诞初闭城拒使者,记室参军山阴贺弼固谏,诞怒,抽刀向之,乃止。诞遣兵出战,屡败,将佐多逾城出降。或劝弼宜早出,弼曰:“公举兵向朝廷,此事既不成从;荷公厚恩,又义无违背,唯当以死明心耳!”乃饮药他杀。参军何康之等谋开门纳官军,不果,斩关出降。诞为高楼,置康之母于其上,透露之,不与食;母呼康之,数日而死。诞以中军长济阳范义为左司马。义母老婆皆在城内,或谓义曰:“事必不振,子其行乎!”义曰:“吾,人吏也;子不成以弃母,吏不成以叛君。必如何康之而活,吾弗为也。”
上畋游无度,尝出,夜还,敕开门。侍中谢庄居守,以棨信或虚,执不奉旨,须墨敕乃开。上后因燕饮,安闲曰:“卿欲效郅君章邪?”对曰:“臣闻王者祭奠、畋游,出入有节。今陛下晨往宵归,臣恐不逞之徒,妄生矫诈。是以伏须神笔,乃敢开门耳。”
宗越治军严,善为营陈。每数万人止顿,越自骑马前行,使甲士随厥后,马止营合,何尝整齐。
上自即位以来,抑黜诸弟;既克广陵,欲更峻其科。沈怀文曰:“汉明不使其子比光武之子,前史觉得嘉话。陛下既明管、蔡之诛,愿崇唐、卫之寄。”及襄阳平,太宰义恭探知上旨,复上表请裁抑诸王,不使任边州,及悉输器甲,不准来宾;沈怀文固谏,觉得不成,乃止。
东扬州刺史颜竣遭母忧,送丧还都,上恩待犹厚,竣时对亲旧有牢骚,或语及朝廷得失。会王僧达获咎,疑竣谮之;将死,具陈竣前后怨望诽谤之语。上乃使御史中丞庾微之劾奏,免竣官。竣愈惧,上启陈谢,且请生命;上益怒,诏答曰:“卿讪讦愤懑,已孤本望;乃复过烦思虑,惧不自全,岂为下事上诚节之至邪!”及竟陵王诞反,上遂诬竣与诞通谋,蒲月,收竣付廷尉,先折其足,然后赐死。老婆徙交州,至宫亭湖,复沉其男口。
诏贬诞姓留氏,广陵城中士民,无大小悉命杀之。沈庆之请自五尺以下全之,其馀男人皆死,女子觉得军赏;犹杀三千馀口。长水校尉宗越临决,皆先刳肠抉眼,或笞面鞭腹,苦酒灌创,然后斩之,越对之,欣欣如有所得。

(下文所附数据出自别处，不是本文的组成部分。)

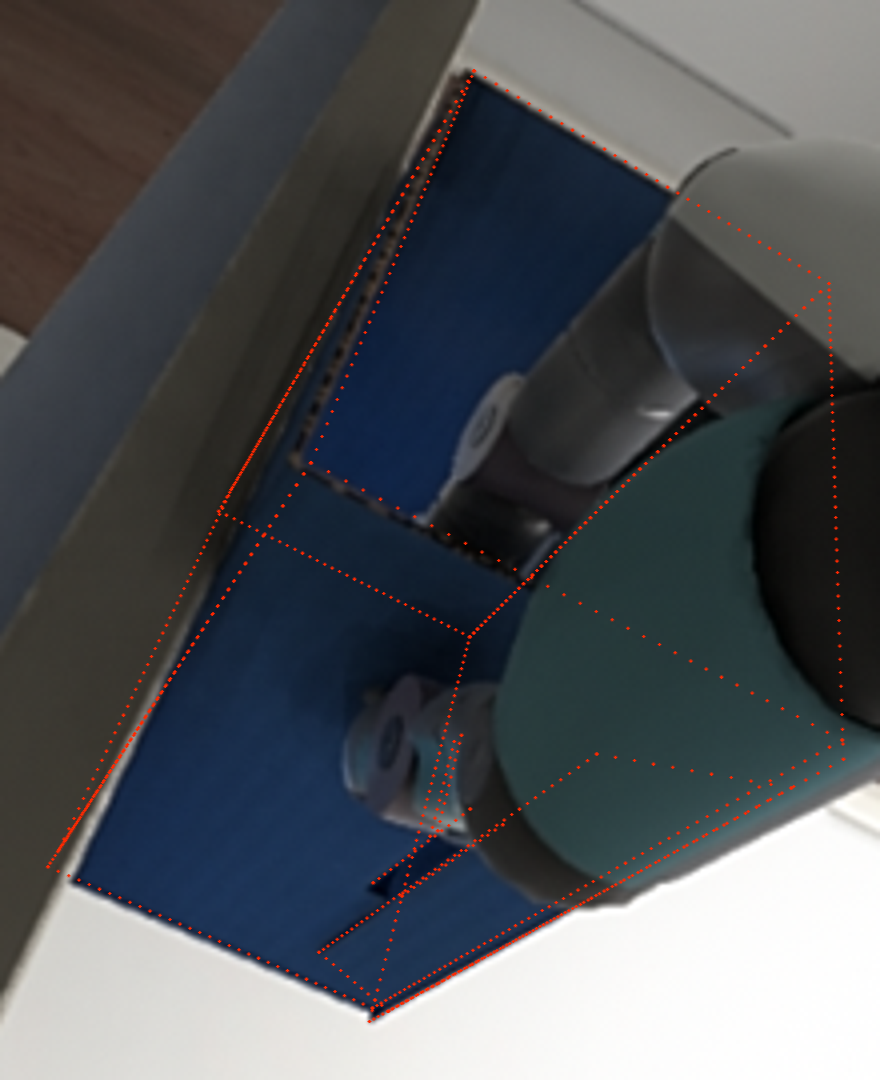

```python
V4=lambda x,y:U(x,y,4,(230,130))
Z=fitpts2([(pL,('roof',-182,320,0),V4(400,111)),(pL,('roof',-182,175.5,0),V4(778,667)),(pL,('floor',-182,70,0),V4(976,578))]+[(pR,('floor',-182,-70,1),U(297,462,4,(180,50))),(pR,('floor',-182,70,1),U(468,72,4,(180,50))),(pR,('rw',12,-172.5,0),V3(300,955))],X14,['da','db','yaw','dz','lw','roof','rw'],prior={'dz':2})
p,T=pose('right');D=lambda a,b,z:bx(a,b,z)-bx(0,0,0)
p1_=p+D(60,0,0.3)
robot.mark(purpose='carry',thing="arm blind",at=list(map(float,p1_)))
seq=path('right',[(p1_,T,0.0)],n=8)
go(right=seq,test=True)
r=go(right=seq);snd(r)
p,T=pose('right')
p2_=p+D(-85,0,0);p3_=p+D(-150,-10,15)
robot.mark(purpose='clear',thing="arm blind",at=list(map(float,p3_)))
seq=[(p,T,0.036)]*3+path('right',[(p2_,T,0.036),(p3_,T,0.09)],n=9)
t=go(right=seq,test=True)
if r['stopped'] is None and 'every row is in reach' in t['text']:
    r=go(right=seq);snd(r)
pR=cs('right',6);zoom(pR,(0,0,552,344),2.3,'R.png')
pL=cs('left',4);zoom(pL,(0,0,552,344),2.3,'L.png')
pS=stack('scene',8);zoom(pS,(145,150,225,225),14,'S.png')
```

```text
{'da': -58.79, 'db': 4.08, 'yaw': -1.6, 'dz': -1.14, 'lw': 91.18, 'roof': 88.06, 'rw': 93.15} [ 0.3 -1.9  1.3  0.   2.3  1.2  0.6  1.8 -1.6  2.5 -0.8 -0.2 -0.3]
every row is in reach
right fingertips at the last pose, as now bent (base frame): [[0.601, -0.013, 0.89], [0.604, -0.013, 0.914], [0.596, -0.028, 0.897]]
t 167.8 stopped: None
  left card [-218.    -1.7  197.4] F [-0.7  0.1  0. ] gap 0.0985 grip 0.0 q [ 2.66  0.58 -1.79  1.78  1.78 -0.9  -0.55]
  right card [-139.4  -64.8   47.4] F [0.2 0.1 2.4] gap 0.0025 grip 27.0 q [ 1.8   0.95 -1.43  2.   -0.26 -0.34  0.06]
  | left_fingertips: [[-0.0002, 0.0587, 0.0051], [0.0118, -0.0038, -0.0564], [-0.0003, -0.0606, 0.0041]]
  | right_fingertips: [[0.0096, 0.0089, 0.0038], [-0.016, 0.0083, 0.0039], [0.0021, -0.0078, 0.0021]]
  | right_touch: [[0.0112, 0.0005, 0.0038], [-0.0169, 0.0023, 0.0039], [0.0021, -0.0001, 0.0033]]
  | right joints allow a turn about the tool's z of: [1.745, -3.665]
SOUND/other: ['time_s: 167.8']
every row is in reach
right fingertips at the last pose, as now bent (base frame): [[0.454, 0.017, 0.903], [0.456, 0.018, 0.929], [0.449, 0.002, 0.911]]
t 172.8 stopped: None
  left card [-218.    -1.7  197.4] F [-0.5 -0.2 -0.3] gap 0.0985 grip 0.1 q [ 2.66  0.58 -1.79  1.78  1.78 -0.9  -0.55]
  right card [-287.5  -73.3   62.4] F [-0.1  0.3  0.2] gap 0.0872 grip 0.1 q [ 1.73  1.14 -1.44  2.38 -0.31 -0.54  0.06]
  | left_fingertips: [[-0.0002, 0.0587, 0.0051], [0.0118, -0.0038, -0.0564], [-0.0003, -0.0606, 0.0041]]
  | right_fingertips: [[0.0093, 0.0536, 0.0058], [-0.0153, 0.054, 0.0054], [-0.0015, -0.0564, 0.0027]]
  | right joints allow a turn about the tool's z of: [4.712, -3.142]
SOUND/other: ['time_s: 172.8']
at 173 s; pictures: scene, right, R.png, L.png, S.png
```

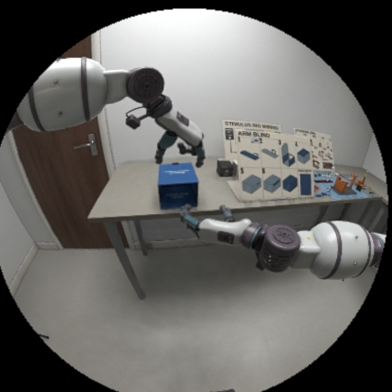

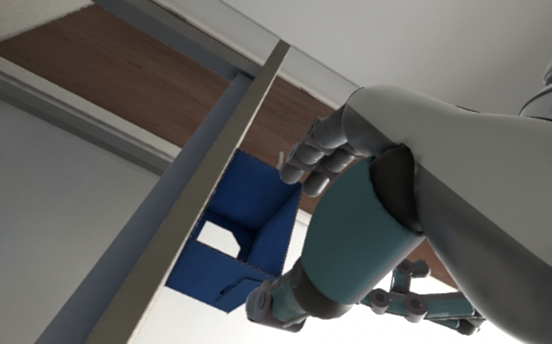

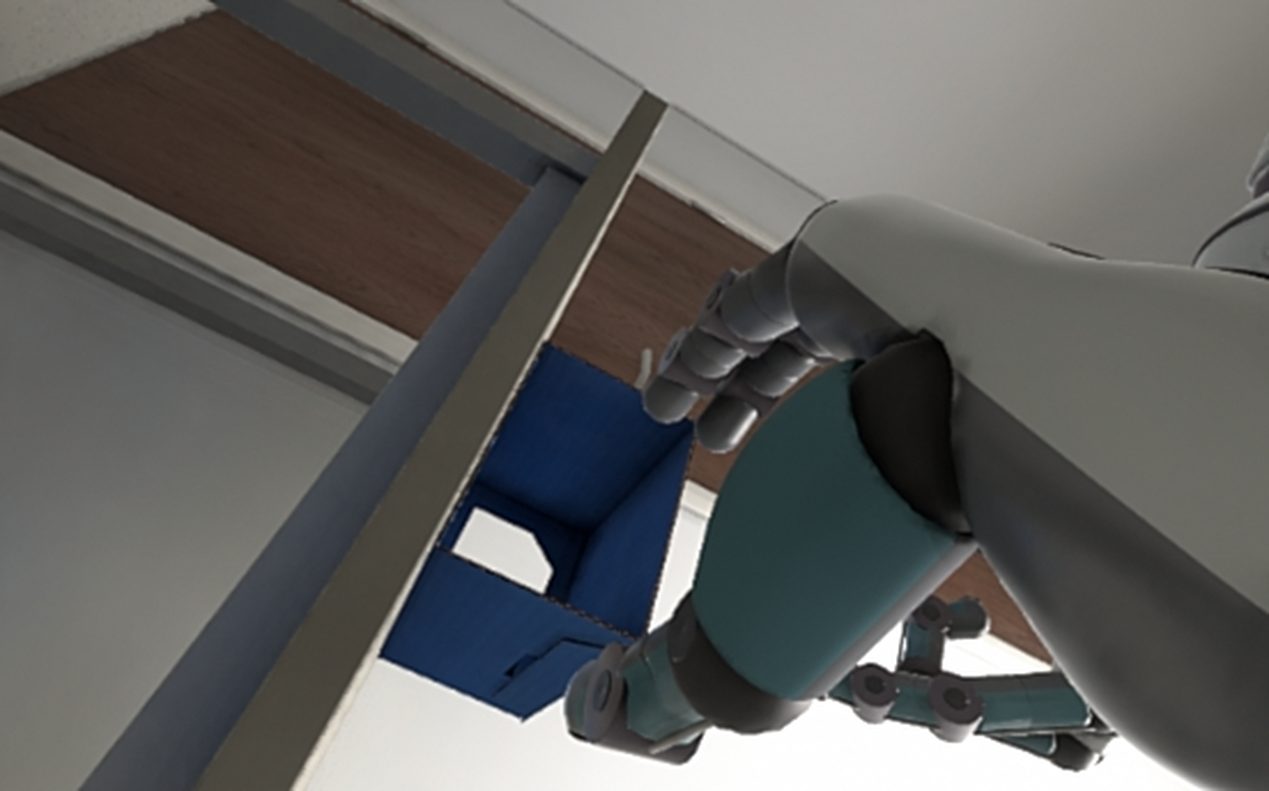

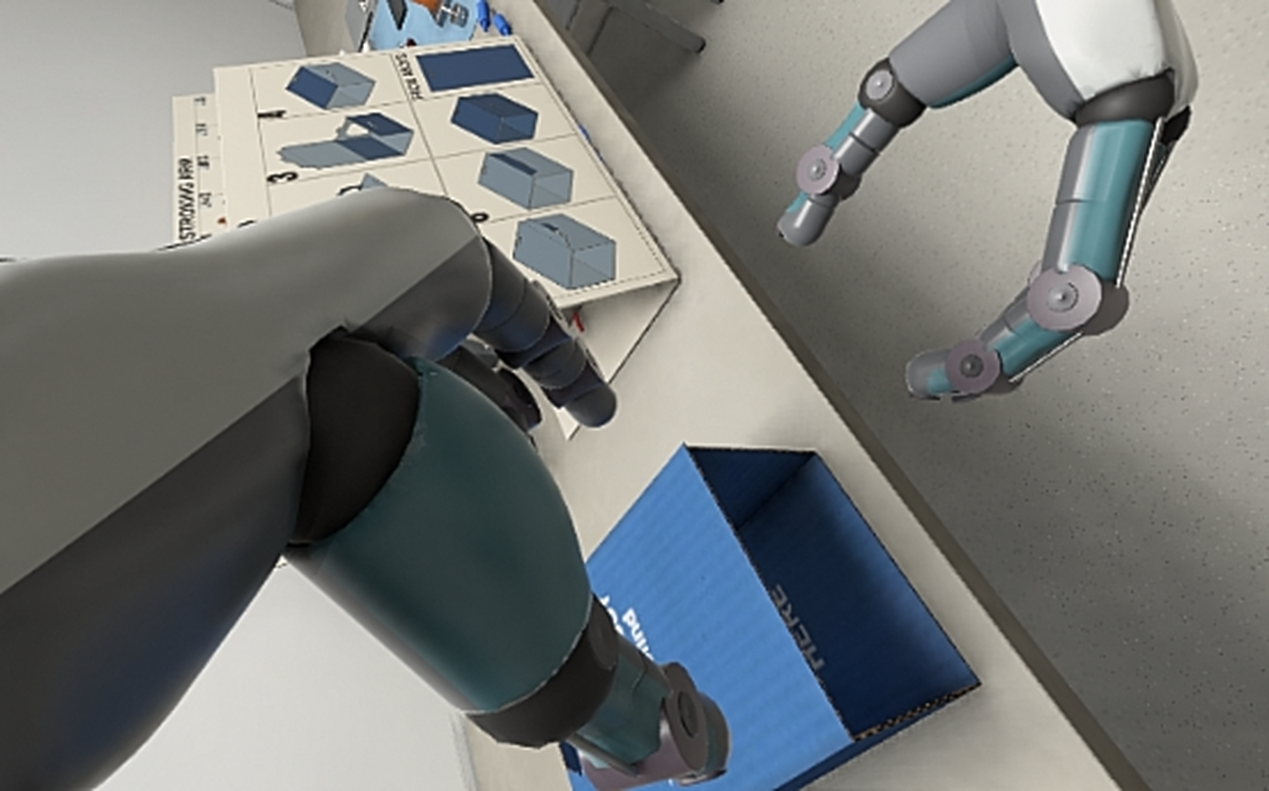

上聚其首于石头南岸为京观,侍中沈怀文谏,不听。初,诞自知将败,使黄门吕昙济与摆布素所信者将世子景粹匿于官方,谓曰:“事若不济,思相全脱;如其不免,可深埋之。”各分以金宝赍送。既出门,并散走;唯昙济不去,携负景粹十馀日,捕得,斩之。